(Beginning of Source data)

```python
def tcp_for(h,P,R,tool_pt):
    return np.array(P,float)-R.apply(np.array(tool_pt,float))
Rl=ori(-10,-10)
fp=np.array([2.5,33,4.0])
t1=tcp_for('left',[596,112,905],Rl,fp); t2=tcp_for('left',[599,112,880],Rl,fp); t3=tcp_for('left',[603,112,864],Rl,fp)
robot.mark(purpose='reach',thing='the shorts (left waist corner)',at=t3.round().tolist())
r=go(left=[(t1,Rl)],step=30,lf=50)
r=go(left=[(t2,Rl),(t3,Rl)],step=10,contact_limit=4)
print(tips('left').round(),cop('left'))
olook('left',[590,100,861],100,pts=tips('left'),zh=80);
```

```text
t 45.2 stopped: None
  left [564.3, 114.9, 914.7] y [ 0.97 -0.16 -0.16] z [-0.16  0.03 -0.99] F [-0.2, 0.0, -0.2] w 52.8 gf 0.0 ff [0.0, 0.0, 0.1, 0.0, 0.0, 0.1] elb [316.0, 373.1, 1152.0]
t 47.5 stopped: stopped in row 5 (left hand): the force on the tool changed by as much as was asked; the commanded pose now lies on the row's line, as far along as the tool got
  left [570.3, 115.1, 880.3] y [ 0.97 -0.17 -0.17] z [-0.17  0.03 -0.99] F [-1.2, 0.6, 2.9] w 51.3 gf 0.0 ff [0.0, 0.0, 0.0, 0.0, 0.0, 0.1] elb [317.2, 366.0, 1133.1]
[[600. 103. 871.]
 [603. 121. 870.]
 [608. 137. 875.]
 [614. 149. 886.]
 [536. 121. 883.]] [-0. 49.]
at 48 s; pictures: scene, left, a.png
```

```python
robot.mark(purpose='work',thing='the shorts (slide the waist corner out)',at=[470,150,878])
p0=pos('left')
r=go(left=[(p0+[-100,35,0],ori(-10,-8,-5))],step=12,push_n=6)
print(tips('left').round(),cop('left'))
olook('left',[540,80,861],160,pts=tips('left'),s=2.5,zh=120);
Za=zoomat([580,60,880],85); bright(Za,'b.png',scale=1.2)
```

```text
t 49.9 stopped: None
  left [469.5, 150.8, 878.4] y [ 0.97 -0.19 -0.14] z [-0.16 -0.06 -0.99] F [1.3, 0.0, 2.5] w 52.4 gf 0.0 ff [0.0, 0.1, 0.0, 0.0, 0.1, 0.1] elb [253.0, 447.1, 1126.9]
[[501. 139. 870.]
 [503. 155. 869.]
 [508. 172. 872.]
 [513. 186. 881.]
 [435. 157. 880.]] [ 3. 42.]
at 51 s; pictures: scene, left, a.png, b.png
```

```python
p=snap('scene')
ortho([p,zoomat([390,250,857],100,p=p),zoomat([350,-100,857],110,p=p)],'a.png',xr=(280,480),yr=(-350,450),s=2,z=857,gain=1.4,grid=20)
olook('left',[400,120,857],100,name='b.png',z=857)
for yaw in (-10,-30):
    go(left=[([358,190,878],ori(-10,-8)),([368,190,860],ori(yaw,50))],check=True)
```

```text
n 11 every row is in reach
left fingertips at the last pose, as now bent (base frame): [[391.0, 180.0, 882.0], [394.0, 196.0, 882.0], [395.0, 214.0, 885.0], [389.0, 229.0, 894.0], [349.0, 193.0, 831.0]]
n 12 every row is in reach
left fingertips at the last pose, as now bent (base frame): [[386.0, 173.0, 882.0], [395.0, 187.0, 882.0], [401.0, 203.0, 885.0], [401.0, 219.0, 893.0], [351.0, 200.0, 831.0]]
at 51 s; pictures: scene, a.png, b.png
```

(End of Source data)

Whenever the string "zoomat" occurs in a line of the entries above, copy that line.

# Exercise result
Za=zoomat([580,60,880],85); bright(Za,'b.png',scale=1.2)
ortho([p,zoomat([390,250,857],100,p=p),zoomat([350,-100,857],110,p=p)],'a.png',xr=(280,480),yr=(-350,450),s=2,z=857,gain=1.4,grid=20)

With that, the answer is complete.